The readers think of good structure as a plot that presents one coherent and complete story. In other words, does the beginning lead into a middle that leads to a satisfying conclusion? In addition to the story's overall construction, the readers also assess the screenplay's deeper, internal structural elements.

Questions considered in Structure:

  • Is there a beginning, middle, and end that flow smoothly from one to the next? Does the narrative form one coherent whole?

  • Regardless of the framework the screenwriter has chosen, do the existing structural beats function effectively (Pre‐Existing Life, Call to Action, Act One Decision, Midpoint, Climax, Resolution, Test of Character Change, etc.)? Do these beats appear at the proper times, in the order that is most effective? Or do certain beats seem to happen prematurely, without prior development, while others seem to happen too late?

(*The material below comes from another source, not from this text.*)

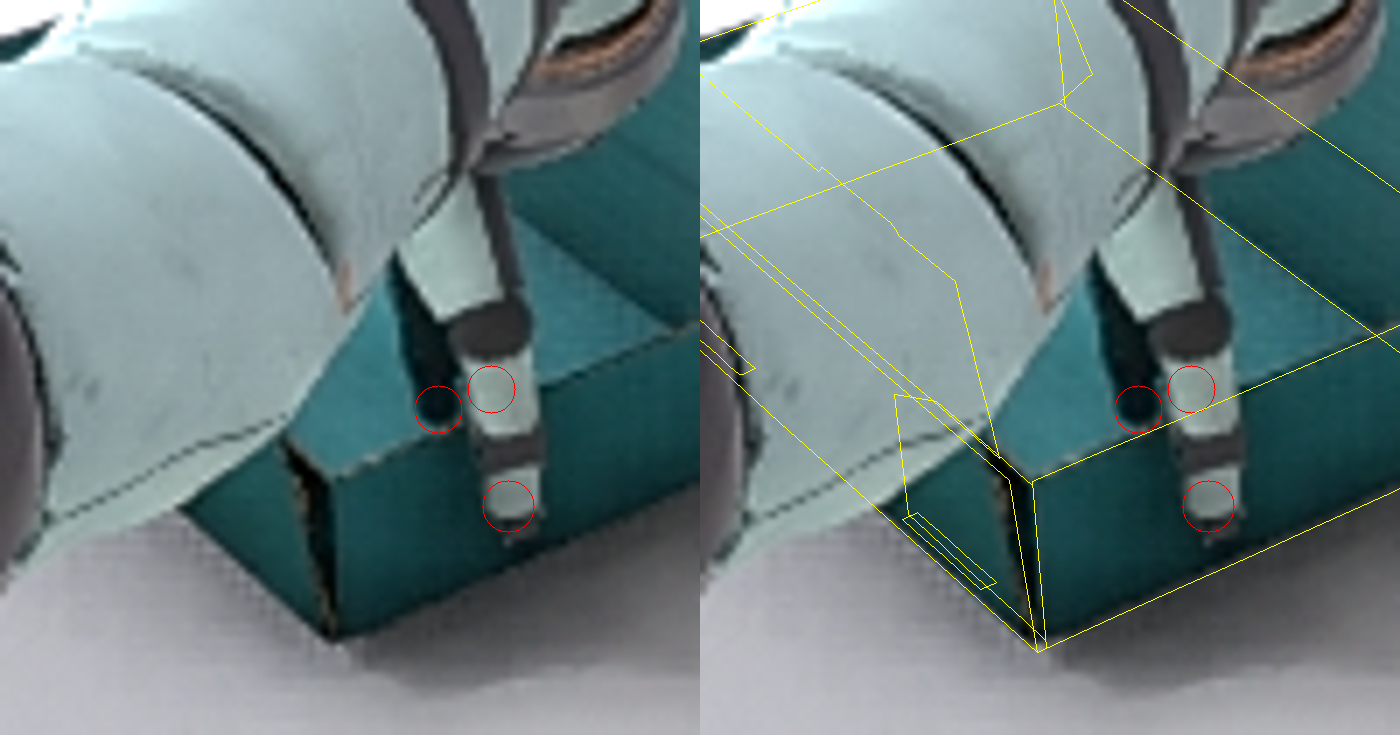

  • Are there any other notable structural devices? Do they function effectively? (e.g. Flashbacks, Flashforwards, Cutaways, Non‐Linear Timeline, Plot Twists, Frame Story, Talking Heads, Montage, Dream Sequence, Voiceovers, Reversals, Contingencies, Vignette Structure, Ensemble Structure, Deus Ex Machina, "Ticking Clocks", etc.)

  • Does every scene move the story forward in terms of the plot progression, character arc, or both? Or are there scenes that could be removed and go unnoticed? Are there scenes that could be removed and their absence would not affect the logic of the narrative?

  • Are there discernible sub‐plots? What are they? Are they intrinsically related and relevant to the "throughline" or do they advance an overarching theme?

  • Do story details that are "planted" in the beginning "pay off" later on by aiding a resolution, demonstrating a comparison, servicing a joke, or reminding us of an important truth?

  • In general, are the most important moments shown and not told? Are scenes with the highest tension showcased? Or do key moments happen off screen?

  • Is there an "engine" worth mentioning that drives the plot forward? (competition, task that needs to be completed, time constraint, performance, key event, test, battle, etc). If so, does it function effectively to anchor the relevance of each event leading up to it?



Like Logic and Pacing, what the readers look for in the Tone section is consistency within the world established by the script itself. The easy way to think of this topic might be, "If it's a comedy, is it funny? If it's horror, is it scary?" They also look for tonal elements that are obviously out of place with the rest of the piece, tempered by an assessment of the writer's intention.

Questions considered in Tone:

  • Is the tone effective within its genre? If it's a comedy, is it funny? If it's a drama, did you feel for the characters and does it tease out salient questions about relationships and our humanity? If it's a thriller, is it suspenseful and does it contain twists and turns?

  • Is the tone consistent throughout, or does it seem to change from one sequence to the next or shift from beginning to end? Are there scenes that felt jarring, unnatural, or dissonant? Does it start off as a comedy and end up a murder mystery, etc.?

  • Is the tone appropriate for the genre within the context of the writer's intention? For example, are there gratuitous sex scenes in a family/adventure, or are there a series of gruesome murders in an otherwise broad comedy?